Slokdarmtumor

Slokdarmtumor

Het middenrif is de spier die de scheiding vormt tussen borstkast en buikholte; de slokdarm loopt door het middenrif en vormt de verbinding tussen de mond en de maag.

Goedaardige slokdarmtumoren komen weinig voor; ongeveer 1% van alle slokdarmtumoren. Het overgrote deel van de slokdarmtumoren is kwaadaardig op het moment dat de diagnose wordt gesteld. De mate van voorkomen is duidelijk gerelateerd aan roken en/of het drinken van alcohol, maar niet absoluut. 

Goedaardige slokdarmtumoren

De meest voorkomende goedaardige slokdarmtumoren zijn het Leiomyoom en de Slokdarmpoliepen.

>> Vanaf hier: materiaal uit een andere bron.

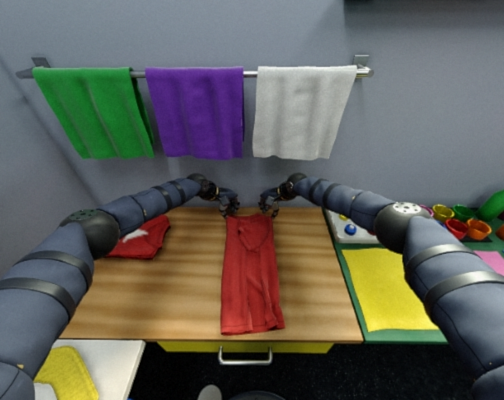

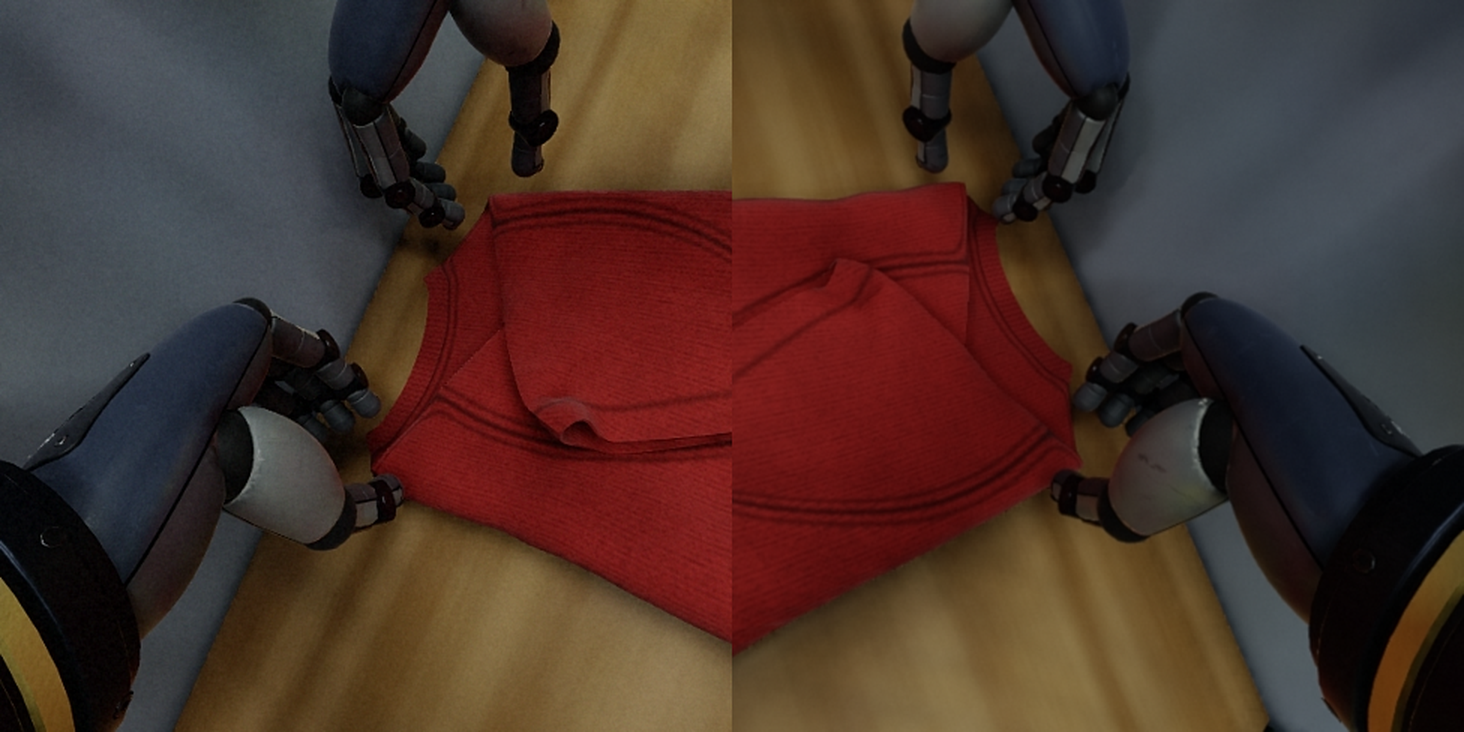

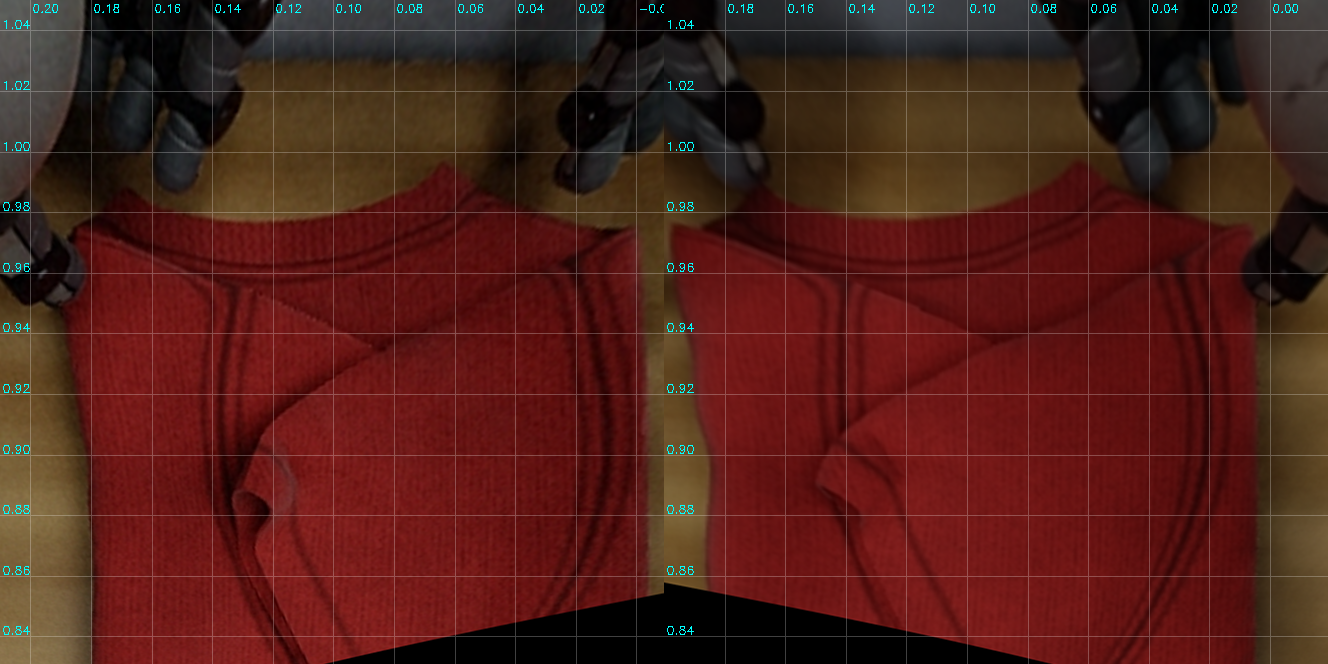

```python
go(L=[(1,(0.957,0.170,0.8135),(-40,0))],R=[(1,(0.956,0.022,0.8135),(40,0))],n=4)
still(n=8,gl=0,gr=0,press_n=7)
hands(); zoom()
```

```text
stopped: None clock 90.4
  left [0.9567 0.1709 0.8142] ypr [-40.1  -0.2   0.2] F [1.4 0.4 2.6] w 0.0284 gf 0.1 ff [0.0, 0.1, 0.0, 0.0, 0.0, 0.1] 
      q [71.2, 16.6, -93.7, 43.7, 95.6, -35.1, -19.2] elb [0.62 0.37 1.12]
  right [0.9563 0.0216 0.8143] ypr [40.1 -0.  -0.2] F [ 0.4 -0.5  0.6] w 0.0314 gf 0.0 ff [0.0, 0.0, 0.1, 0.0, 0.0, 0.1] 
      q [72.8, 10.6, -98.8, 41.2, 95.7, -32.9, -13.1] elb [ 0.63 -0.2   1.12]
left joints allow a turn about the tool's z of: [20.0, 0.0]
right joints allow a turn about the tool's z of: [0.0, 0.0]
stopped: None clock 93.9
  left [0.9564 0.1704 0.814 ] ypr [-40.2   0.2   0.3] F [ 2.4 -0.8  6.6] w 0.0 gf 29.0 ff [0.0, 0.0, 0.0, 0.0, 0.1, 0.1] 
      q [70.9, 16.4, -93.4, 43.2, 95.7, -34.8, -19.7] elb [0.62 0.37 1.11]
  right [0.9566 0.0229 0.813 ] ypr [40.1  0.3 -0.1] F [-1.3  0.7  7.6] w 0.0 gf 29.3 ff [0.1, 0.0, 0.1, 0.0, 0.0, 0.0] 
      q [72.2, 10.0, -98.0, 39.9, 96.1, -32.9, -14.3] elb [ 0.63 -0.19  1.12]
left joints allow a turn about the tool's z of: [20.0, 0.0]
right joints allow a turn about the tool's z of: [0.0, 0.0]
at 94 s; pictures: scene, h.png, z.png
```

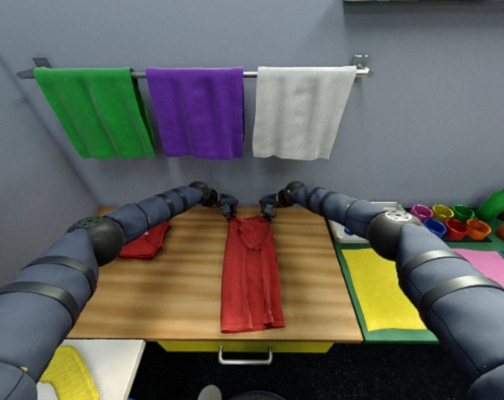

Het slokdarm leiomyoom komt vooral voor bij patiënten tussen 20-50 jaar, en kan bestaan uit meerdere letsels. De tumor bestaat uit glad spierweefsel en geeft maar klachten als het groot genoeg is, meestal > 5 cm.
Kleine letsels die geen klachten geven, kunnen worden opgevolgd. Bij grotere letsels of bij klachten dient een chirurgische behandeling te worden overwogen.

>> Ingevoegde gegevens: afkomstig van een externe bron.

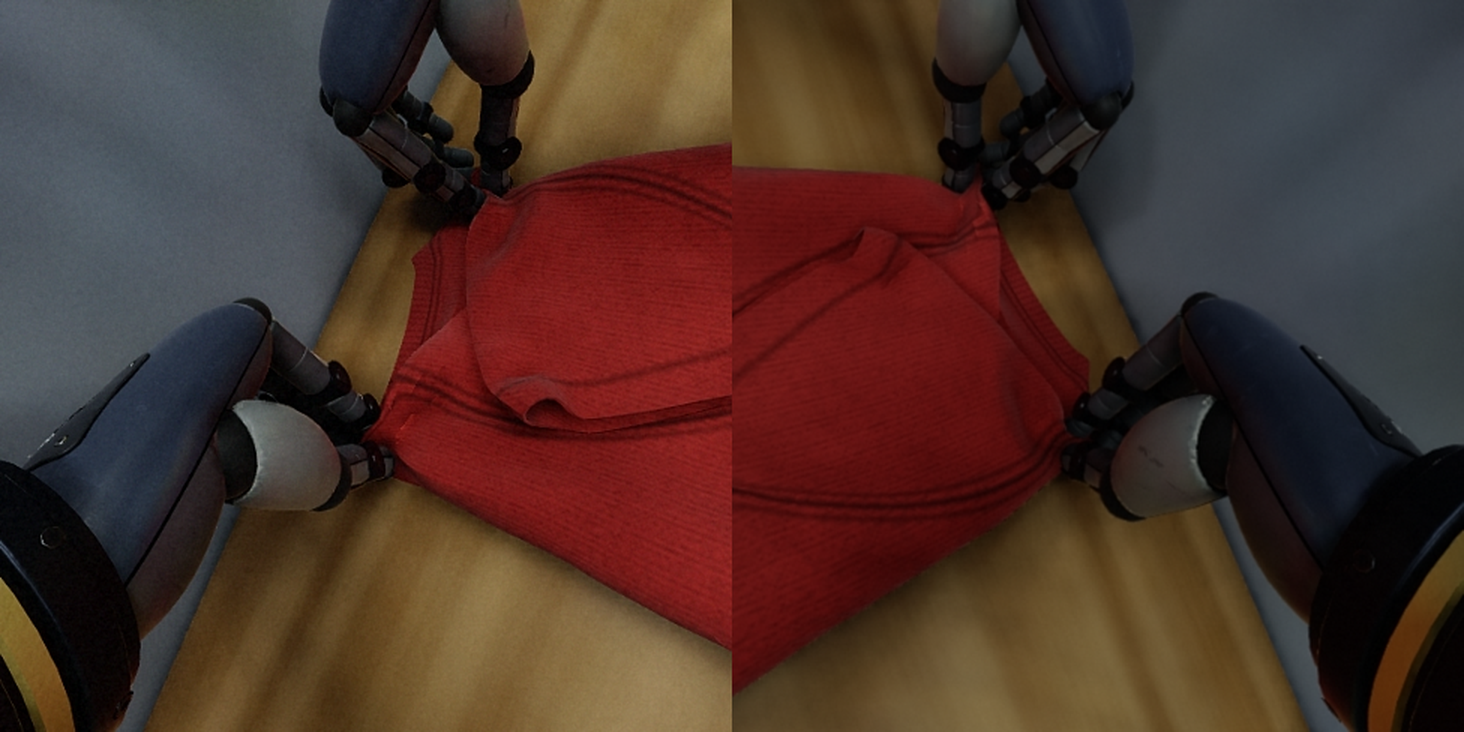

Een slokdarmpoliep is vaak door een steel verbonden met de wand. De poliepen kunnen vrij groot worden en klachten geven. Meestal is verwijdering via endoscopie mogelijk, zelden door chirurgie.

Kwaadaardige slokdarmtumoren - Slokdarmkanker

Nadat de diagnose van een slokdarmkanker is gesteld, moet gekeken worden hoe diep het letsel groeit en of er uitzaaingen zijn. Dat bepaalt de overlevingskansen en de te kiezen strategie. Dit is dus zeer individueel.

Na het in kaart brengen van het probleem door uitvoeren van verschillende onderzoeken, wordt in een overleg met specialisten van verschillende disciplines een “plan van aanpak” gemaakt.

Behandeling

De behandeling kan bestaan uit:
- Bestraling – Radiotherapie
- Chemotherapie
- Immuuntherapie
- Chirurgie
of een combinatie van verschillende behandelingen.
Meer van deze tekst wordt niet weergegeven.